Iran presents us with an equally important and complex case. Ali Khamenei, heir to the authority of the chief jurisconsult in Iran after the death of Ayatollah Khomeini, has denounced American attack on Afghanistan and the government of President Khatami has dutifully denied the U.S. the use of Iranian airspace for those operations. However, the same government has offered cooperation in rescuing and safeguarding any personnel if a U.S. aircraft were shot down in that airspace and is urging the Northern Alliance to cooperate with the U.S. This paradoxical policy framework is related to the fact that Iran almost went to war with the Taliban in 1998, has always feared for the plight of the Shia sectarian minority under the rabidly Sunni rule of the Taliban, is host to over a million Afghan refugees, and is fearful of the influx of more refugees, narcotics and weapons. It also fears that the war may lead to a north-south division of Afghanistan and a continued civil war as a consequence; or that Pakistan would engineer a government out of its clients, past and present; or that the monarchy would be re-established in Afghanistan. Its official position is that Burhanuddin Rabbani's government, which is recognised by the U.N., should take power after the Taliban has been routed, as an interim step before a broad-based government is assembled. In this context, then, Iran is reported to have intelligence-sharing arrangements with the U.S. and is in active dialogue over the question of the post-Taliban dispensation in Kabul. The U.S. has returned the favour by carrying out a comprehensive policy review so as to prepare a 'tilt' toward Iran against Iraq. Enemies of the recent past are fast becoming strategic allies.

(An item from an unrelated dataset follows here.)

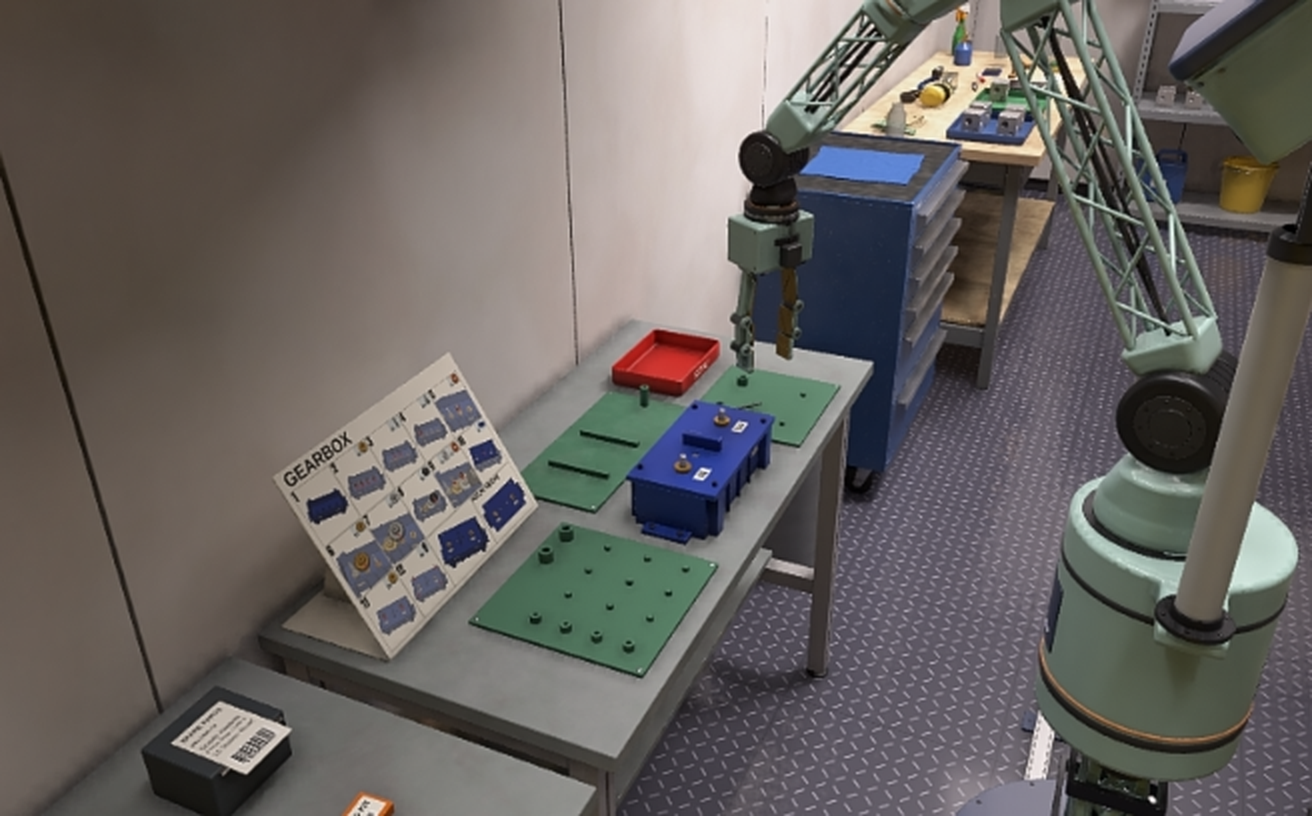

Tests of loyalty have been required globally. Most of the bombing missions have been carried out from offshore aircraft-carriers but troops have been stationed in "countries within striking distance", such as Saudi Arabia, Kuwait, Oman, Tajikistan, Pakistan, as well as Diego Garcia. NATO was reminded early that the U.S. had treaty rights to seek cooperation. Australia has been pressed to promise active military support while Canada is pressed to alter even its own regulations for immigration and border checking. Indonesia has had to pledge support in the face of a popular opposition so threatening that U.S. operatives are already stationed in the country to pick out the more militant elements. Even North Korea has issued a statement that could be construed, and has been so construed in Washington, as a declaration of support for the U.S.